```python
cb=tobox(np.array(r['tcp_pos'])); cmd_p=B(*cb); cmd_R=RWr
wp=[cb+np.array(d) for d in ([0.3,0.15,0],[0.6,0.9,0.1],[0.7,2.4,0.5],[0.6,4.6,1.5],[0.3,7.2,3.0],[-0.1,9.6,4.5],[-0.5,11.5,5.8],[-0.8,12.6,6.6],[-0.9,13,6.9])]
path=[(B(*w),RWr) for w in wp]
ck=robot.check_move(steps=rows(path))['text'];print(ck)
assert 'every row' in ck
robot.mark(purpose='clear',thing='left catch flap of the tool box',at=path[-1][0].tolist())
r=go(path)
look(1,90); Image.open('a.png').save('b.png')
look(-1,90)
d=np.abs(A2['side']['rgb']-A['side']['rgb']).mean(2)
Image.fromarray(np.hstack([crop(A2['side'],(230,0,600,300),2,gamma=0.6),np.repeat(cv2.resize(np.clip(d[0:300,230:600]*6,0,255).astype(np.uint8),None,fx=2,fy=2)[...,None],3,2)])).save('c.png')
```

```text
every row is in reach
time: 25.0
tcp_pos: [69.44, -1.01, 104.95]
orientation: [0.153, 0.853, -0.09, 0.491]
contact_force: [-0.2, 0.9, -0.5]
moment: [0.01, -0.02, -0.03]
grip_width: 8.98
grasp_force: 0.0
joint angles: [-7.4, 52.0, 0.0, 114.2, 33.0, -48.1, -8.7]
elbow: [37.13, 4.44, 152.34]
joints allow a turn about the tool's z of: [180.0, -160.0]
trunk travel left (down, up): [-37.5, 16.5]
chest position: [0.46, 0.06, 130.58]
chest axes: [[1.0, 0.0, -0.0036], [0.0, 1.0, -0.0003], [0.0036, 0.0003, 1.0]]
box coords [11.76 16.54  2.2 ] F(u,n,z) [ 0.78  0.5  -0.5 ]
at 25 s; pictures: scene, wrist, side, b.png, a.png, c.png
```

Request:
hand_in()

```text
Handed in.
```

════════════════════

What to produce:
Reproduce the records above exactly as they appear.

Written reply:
```python
cb=tobox(np.array(r['tcp_pos'])); cmd_p=B(*cb); cmd_R=RWr
wp=[cb+np.array(d) for d in ([0.3,0.15,0],[0.6,0.9,0.1],[0.7,2.4,0.5],[0.6,4.6,1.5],[0.3,7.2,3.0],[-0.1,9.6,4.5],[-0.5,11.5,5.8],[-0.8,12.6,6.6],[-0.9,13,6.9])]
path=[(B(*w),RWr) for w in wp]
ck=robot.check_move(steps=rows(path))['text'];print(ck)
assert 'every row' in ck
robot.mark(purpose='clear',thing='left catch flap of the tool box',at=path[-1][0].tolist())
r=go(path)
look(1,90); Image.open('a.png').save('b.png')
look(-1,90)
d=np.abs(A2['side']['rgb']-A['side']['rgb']).mean(2)
Image.fromarray(np.hstack([crop(A2['side'],(230,0,600,300),2,gamma=0.6),np.repeat(cv2.resize(np.clip(d[0:300,230:600]*6,0,255).astype(np.uint8),None,fx=2,fy=2)[...,None],3,2)])).save('c.png')
```

```text
every row is in reach
time: 25.0
tcp_pos: [69.44, -1.01, 104.95]
orientation: [0.153, 0.853, -0.09, 0.491]
contact_force: [-0.2, 0.9, -0.5]
moment: [0.01, -0.02, -0.03]
grip_width: 8.98
grasp_force: 0.0
joint angles: [-7.4, 52.0, 0.0, 114.2, 33.0, -48.1, -8.7]
elbow: [37.13, 4.44, 152.34]
joints allow a turn about the tool's z of: [180.0, -160.0]
trunk travel left (down, up): [-37.5, 16.5]
chest position: [0.46, 0.06, 130.58]
chest axes: [[1.0, 0.0, -0.0036], [0.0, 1.0, -0.0003], [0.0036, 0.0003, 1.0]]
box coords [11.76 16.54  2.2 ] F(u,n,z) [ 0.78  0.5  -0.5 ]
at 25 s; pictures: scene, wrist, side, b.png, a.png, c.png
```

Request:
hand_in()

```text
Handed in.
```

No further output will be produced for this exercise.